Wednesday, December 25, 1901

25th — We went to Mary’s Uncle Jack & Aunt Mary’s for dinner. 12 of us went over the hill to the poor house in the evening in Jack’s wagon. After we got back, Jack drove us to Mary’s Grandma & Uncle John’s where we stayed all night.

Uncle Jack and Aunt Mary were living at 357 Mansur Street in Chillicothe in the 1900 federal census, so that might be where Jesse and Mary went to have their Christmas dinner.

John L. McCormick looking like a tough guy.

John McCormick is Mary’s mother’s youngest half-sibling. He married Catherine Cusick in 1899, and in March of 1901 they had their first baby, Mary Geneva. In the 1900 federal census, John and Kate are living in Rich Hill Township running a farm with a business-partner housemate named Harmon Hildebrand. John might have converted to Catholicism for his wife and her Irish immigrant parents, and his obituary reports that he was very active with the Saint Columban Church. He is buried at the Saint Columban Catholic Cemetery in Chillicothe, but Kate is not listed with him. It is most likely that she is there since that is also where her parents are buried. Although beyond this diary’s timeline, John died on Christmas Day in 1947.

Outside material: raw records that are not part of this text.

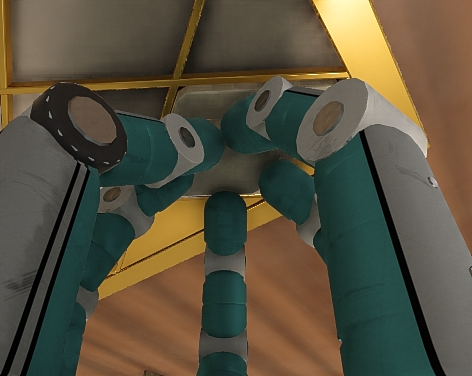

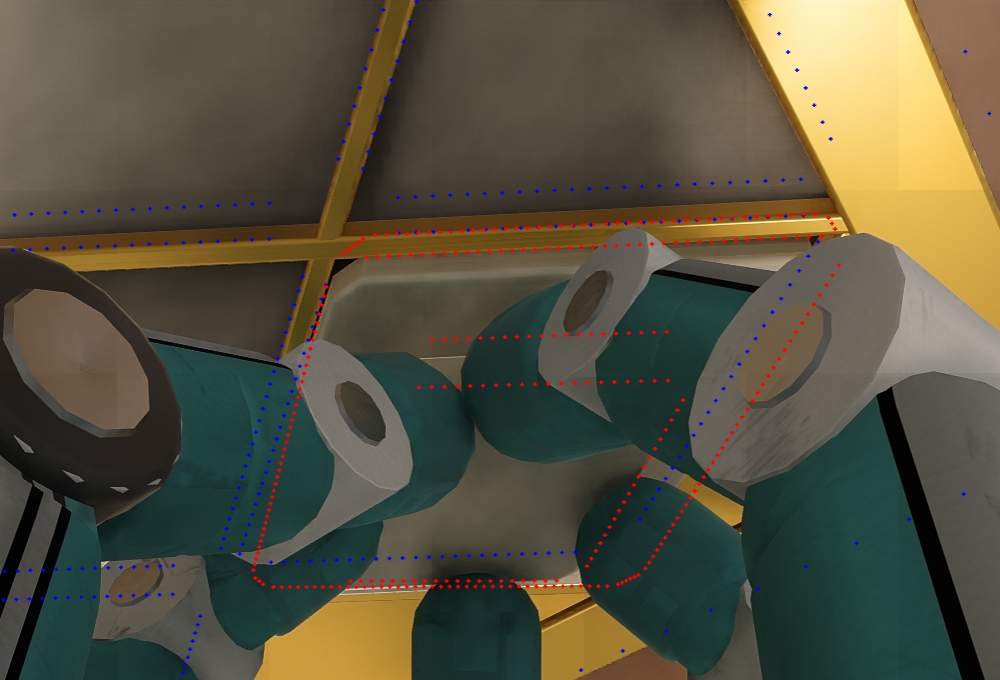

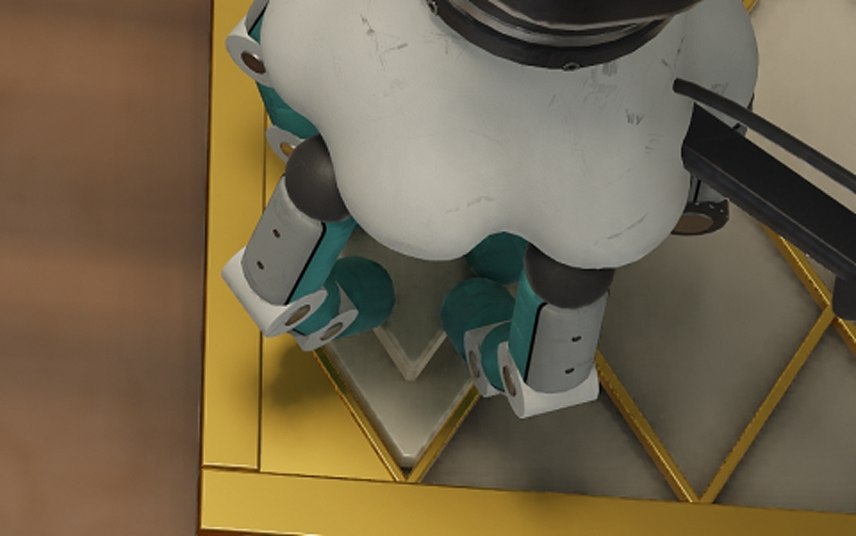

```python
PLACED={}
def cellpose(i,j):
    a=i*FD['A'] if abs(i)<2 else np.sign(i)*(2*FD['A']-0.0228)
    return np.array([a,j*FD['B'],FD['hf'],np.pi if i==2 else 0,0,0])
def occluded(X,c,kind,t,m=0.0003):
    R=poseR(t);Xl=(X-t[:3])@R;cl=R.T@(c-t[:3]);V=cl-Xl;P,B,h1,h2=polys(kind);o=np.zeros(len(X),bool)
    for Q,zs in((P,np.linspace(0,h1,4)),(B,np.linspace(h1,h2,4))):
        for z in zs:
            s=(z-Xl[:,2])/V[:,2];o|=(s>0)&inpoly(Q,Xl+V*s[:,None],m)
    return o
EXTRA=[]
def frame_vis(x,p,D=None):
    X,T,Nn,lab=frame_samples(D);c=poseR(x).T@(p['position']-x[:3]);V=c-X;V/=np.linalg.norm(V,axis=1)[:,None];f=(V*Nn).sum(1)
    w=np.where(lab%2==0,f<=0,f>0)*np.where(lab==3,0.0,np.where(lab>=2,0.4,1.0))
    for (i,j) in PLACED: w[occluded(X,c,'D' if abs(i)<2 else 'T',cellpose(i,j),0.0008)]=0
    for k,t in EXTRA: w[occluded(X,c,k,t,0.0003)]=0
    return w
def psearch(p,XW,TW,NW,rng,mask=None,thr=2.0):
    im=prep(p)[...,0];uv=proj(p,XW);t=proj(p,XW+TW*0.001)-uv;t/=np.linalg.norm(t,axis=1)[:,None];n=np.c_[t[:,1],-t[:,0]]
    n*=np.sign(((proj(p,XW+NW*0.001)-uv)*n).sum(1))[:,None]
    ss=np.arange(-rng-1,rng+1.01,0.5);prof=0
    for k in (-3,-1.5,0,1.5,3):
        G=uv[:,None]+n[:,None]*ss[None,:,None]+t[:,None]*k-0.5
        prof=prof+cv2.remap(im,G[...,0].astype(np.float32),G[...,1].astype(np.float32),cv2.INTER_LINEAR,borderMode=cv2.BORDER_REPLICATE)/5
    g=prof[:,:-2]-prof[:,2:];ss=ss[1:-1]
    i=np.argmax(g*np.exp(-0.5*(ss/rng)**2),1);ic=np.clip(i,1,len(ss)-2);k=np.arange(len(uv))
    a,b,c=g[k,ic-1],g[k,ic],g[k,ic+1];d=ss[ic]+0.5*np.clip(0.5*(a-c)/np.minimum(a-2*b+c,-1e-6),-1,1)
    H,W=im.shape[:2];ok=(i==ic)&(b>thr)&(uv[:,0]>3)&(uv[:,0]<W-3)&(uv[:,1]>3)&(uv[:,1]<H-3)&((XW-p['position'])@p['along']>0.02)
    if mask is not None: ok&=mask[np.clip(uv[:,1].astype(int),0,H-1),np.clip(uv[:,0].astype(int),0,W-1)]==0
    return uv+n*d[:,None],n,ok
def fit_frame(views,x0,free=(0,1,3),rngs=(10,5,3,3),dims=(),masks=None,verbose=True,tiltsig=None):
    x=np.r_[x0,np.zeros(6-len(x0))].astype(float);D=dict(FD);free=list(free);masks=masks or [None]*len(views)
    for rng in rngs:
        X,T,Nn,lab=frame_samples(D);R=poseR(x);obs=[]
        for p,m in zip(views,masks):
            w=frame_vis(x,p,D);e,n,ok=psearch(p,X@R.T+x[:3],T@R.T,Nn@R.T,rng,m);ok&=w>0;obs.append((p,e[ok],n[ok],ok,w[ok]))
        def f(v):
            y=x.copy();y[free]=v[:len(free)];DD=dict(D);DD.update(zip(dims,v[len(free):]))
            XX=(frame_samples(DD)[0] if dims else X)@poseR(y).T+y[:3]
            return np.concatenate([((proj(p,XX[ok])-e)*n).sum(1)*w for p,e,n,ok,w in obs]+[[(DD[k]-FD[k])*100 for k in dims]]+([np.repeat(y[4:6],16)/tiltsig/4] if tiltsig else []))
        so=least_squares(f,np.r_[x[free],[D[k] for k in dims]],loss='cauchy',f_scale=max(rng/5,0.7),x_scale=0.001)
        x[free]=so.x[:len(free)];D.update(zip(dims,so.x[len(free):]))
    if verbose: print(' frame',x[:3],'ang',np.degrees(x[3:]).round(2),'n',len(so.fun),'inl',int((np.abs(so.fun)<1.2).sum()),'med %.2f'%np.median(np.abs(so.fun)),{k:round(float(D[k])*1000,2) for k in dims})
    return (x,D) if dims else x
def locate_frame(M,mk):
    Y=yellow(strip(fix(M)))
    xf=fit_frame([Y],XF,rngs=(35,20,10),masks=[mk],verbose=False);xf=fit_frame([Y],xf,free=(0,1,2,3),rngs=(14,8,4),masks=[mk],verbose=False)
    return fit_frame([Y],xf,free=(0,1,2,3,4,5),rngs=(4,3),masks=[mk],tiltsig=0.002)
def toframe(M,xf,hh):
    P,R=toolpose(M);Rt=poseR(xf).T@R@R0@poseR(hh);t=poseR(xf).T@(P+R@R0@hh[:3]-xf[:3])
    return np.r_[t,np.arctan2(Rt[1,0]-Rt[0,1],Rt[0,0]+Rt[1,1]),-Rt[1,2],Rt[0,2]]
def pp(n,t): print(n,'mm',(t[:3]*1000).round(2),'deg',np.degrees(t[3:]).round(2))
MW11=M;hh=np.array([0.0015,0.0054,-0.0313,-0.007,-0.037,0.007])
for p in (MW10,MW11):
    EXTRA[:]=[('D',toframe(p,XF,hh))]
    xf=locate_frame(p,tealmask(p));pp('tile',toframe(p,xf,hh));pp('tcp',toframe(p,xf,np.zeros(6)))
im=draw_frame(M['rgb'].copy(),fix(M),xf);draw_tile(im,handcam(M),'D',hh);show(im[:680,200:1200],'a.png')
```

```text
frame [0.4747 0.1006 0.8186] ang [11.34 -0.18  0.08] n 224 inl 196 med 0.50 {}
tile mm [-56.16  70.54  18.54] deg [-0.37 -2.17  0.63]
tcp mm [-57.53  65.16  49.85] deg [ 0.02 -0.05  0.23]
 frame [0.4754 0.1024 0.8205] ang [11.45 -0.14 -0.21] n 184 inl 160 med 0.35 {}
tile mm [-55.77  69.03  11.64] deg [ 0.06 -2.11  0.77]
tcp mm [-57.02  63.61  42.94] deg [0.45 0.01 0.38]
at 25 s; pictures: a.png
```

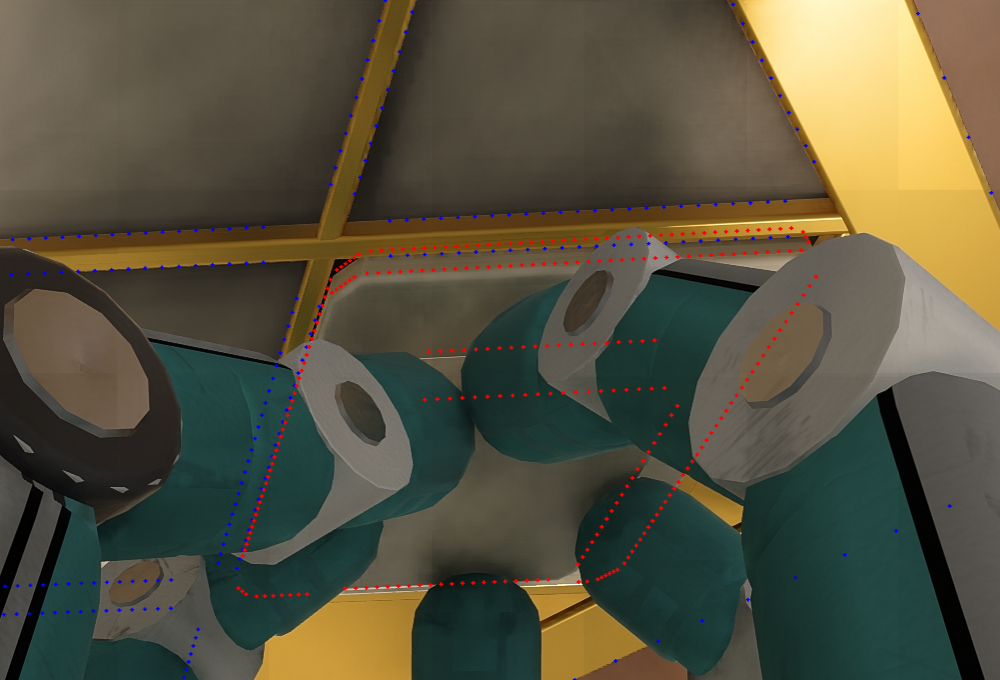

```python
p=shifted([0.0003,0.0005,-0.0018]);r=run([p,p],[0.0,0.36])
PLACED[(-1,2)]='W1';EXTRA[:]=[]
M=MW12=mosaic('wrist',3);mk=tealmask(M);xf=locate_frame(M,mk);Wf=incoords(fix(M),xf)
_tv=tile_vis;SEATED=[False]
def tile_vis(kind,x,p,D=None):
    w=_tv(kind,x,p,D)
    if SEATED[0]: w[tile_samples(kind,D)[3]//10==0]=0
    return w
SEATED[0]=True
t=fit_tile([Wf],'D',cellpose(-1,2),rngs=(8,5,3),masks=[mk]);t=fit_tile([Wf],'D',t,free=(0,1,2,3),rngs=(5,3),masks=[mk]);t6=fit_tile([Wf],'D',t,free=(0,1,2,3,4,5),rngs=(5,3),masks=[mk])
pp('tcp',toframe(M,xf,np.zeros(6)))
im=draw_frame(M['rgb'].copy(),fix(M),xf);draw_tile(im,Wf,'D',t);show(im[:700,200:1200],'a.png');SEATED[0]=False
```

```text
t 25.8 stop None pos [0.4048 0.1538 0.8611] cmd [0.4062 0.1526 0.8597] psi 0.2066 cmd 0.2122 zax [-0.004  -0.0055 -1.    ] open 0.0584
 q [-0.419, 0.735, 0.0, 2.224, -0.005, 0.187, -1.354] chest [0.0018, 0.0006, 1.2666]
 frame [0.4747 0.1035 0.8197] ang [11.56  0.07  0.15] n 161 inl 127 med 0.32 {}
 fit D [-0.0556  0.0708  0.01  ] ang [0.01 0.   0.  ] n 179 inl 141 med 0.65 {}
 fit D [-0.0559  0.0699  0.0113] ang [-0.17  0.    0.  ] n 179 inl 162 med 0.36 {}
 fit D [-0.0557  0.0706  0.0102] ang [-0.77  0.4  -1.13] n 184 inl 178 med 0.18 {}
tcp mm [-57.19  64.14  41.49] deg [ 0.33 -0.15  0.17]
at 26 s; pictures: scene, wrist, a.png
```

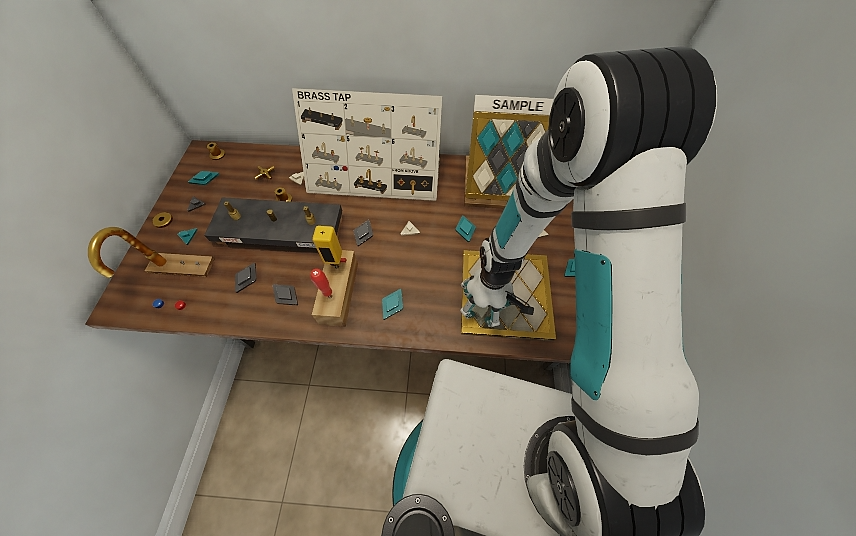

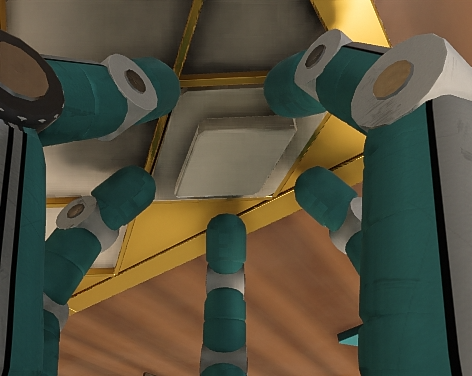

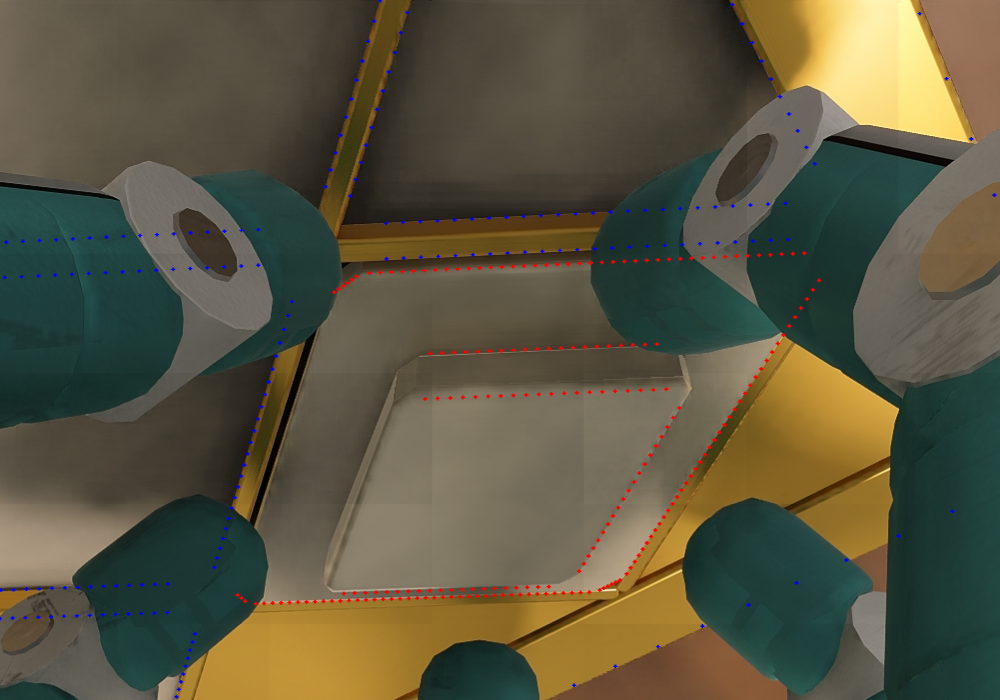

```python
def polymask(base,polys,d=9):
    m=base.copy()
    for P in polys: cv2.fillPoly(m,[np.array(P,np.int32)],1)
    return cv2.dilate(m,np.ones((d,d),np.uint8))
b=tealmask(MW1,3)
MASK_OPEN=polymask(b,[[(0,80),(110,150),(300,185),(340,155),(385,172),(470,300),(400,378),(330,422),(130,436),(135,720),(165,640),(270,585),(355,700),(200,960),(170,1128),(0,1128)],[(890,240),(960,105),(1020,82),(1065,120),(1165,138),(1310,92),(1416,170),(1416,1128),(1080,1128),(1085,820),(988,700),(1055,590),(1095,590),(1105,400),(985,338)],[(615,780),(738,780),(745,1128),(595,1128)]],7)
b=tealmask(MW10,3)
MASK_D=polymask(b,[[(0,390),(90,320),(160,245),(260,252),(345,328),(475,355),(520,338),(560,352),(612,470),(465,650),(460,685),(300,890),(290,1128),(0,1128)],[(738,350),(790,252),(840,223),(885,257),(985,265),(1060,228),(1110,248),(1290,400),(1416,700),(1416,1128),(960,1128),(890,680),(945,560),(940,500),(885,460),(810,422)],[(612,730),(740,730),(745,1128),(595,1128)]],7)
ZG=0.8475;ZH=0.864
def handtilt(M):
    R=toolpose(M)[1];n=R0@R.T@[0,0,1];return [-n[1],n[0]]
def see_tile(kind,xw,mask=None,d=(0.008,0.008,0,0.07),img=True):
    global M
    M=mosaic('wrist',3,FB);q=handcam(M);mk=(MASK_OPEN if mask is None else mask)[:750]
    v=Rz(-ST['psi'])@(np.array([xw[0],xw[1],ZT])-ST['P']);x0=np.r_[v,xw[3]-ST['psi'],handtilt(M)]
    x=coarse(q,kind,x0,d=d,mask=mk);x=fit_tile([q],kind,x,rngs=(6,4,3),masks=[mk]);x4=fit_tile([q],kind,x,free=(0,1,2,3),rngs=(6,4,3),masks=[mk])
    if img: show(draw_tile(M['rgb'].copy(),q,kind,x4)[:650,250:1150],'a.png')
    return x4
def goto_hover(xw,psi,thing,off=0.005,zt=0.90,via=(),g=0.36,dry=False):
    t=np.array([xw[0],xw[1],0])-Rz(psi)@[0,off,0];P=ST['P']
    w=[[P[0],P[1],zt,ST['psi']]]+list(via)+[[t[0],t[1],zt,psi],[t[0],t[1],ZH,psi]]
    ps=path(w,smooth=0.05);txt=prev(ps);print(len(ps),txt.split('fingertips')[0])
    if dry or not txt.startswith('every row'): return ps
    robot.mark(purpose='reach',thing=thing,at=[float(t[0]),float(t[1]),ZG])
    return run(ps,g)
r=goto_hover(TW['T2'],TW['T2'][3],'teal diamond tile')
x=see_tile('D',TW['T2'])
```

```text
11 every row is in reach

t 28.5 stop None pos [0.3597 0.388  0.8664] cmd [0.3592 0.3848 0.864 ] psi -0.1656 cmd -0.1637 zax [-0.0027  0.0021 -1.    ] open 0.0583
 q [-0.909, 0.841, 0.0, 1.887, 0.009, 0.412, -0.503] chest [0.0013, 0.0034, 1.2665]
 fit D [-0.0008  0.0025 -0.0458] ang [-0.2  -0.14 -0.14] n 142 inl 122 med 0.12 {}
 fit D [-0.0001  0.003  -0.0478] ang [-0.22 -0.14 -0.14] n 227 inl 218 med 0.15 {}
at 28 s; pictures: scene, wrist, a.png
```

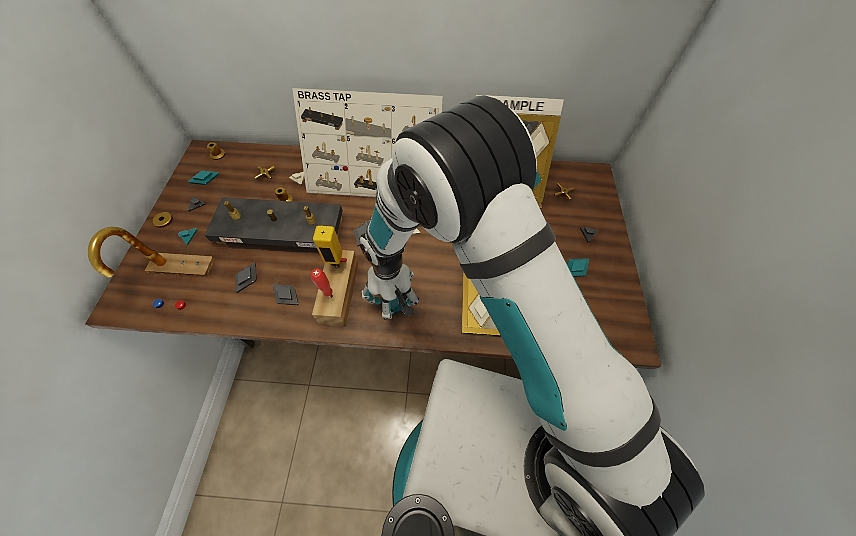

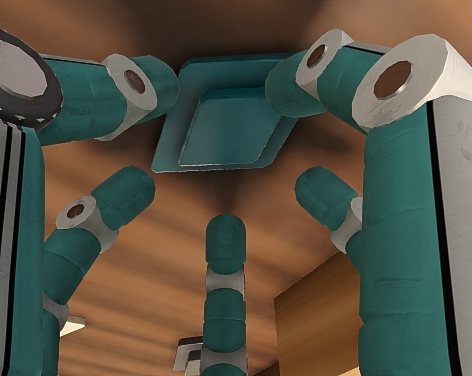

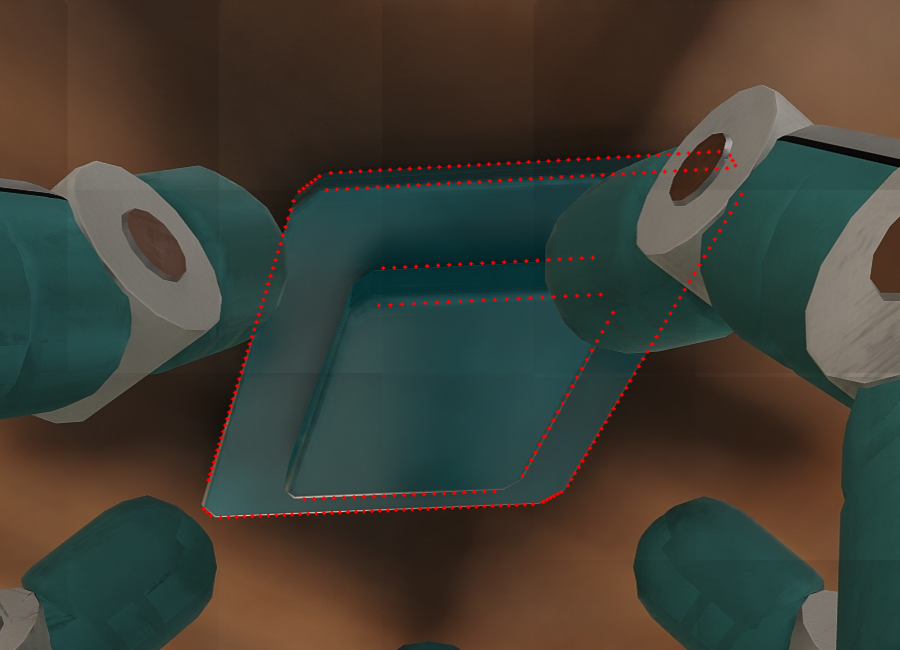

Mary’s Grandma mentioned here is Charlotte Burgett McCormick, her Grandfather Stephen McCormick’s second wife.

It is difficult to tell which poor house Jesse attended to on this day in 1901. It might have been a Catholic event, and they went to a Chillicothe poor house run by nuns on 11th Street and Trenton, very close to the Saint Columban Parish. They could have also attended the County Poor Farm, north of Chillicothe and west of Highway 65, although that site closed in 1901 and relocated to one mile southwest of Chillicothe close to the Burlington Railroad. Perhaps this group of a dozen volunteers went to check out this new one between Chillicothe and Utica.

A poor house or farm was a combination homeless shelter, hospital, and nursing home for indigent, homeless people with no family or friends to turn to, elderly or mentally ill people too difficult to handle for family, and unmarried pregnant girls. It could be privately run by an individual or couple opening their home to people in need, or linked to a church like the Saint Columban Parish, and it might receive tax dollars or donations from local residents. The population in the area was big enough and a need was recognized as early as 1871 when the County Poor Farm was established.